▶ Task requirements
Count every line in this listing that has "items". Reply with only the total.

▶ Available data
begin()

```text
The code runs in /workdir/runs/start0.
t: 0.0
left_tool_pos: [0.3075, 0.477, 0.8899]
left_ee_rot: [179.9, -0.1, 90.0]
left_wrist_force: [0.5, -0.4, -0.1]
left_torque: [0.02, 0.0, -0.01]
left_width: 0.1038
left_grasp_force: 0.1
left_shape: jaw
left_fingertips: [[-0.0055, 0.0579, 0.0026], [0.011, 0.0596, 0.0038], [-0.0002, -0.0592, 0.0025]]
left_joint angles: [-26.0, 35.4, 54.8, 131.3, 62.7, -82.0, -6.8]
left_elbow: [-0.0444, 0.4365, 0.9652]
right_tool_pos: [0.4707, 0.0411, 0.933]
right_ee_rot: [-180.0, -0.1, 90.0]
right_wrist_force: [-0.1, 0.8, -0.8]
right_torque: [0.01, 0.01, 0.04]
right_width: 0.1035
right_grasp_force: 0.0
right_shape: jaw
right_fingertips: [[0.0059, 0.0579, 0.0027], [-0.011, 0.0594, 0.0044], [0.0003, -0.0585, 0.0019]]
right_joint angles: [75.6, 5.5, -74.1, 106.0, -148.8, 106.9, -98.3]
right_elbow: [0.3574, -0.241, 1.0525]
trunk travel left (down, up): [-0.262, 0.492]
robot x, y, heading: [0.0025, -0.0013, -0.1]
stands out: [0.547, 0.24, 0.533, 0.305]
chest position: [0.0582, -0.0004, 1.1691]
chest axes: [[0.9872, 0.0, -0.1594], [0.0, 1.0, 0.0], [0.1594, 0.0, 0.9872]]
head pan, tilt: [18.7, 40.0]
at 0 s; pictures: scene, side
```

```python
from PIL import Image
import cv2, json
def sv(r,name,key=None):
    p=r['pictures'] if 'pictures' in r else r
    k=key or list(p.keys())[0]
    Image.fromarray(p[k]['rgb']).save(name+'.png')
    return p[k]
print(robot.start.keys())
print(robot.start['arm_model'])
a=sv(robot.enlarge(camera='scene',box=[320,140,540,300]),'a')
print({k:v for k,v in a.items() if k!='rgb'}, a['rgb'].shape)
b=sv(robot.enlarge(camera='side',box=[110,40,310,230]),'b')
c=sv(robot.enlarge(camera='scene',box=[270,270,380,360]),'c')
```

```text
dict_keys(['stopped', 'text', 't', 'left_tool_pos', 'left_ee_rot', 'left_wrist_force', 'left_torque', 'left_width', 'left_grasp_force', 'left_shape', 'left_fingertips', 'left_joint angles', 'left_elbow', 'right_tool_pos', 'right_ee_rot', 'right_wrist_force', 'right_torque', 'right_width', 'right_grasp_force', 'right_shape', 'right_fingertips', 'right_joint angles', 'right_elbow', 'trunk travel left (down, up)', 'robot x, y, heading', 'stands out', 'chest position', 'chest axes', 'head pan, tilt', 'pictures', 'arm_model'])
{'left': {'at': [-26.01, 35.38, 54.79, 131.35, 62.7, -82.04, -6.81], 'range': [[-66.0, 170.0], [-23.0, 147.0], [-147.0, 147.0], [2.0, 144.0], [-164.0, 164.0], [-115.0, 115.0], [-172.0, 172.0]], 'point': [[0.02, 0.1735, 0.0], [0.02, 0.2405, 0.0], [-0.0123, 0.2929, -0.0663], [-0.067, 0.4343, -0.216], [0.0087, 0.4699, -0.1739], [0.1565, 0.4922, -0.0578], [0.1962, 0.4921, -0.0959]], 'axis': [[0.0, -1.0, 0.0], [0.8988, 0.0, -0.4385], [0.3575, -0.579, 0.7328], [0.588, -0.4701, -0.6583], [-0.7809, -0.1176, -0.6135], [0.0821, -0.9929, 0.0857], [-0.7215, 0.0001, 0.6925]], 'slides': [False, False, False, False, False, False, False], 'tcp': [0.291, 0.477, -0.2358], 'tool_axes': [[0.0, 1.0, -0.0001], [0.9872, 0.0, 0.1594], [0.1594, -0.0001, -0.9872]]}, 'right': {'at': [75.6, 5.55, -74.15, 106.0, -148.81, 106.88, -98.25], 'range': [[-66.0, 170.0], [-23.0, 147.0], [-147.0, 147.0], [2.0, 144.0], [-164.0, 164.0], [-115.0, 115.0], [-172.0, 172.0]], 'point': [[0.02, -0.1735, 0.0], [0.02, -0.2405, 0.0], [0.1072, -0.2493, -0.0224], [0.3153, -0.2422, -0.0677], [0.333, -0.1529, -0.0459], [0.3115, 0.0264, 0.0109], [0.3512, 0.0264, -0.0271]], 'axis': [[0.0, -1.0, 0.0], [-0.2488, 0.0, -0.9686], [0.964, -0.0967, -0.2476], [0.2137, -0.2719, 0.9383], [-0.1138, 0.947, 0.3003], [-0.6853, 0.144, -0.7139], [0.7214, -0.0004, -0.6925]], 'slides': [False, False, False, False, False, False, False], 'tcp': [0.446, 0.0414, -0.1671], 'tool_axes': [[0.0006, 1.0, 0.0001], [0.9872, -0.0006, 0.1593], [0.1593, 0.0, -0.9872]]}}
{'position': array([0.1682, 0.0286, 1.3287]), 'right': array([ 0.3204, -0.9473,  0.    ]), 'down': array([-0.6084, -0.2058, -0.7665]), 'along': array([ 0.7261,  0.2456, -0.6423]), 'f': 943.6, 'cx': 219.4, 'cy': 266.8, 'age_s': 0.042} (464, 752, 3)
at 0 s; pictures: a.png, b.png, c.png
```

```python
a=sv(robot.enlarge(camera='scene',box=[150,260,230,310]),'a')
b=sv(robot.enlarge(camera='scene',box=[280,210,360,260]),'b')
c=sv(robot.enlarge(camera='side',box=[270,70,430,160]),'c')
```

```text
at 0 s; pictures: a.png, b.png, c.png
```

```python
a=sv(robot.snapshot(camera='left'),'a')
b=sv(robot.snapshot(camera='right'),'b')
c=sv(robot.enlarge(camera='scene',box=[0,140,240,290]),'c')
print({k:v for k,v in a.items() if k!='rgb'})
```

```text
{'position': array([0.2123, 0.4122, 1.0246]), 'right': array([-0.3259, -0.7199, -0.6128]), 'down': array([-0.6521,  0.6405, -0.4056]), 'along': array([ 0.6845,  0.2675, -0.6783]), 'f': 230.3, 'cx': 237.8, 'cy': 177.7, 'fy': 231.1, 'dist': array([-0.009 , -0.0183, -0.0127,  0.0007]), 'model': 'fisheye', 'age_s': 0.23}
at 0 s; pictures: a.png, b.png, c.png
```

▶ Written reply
2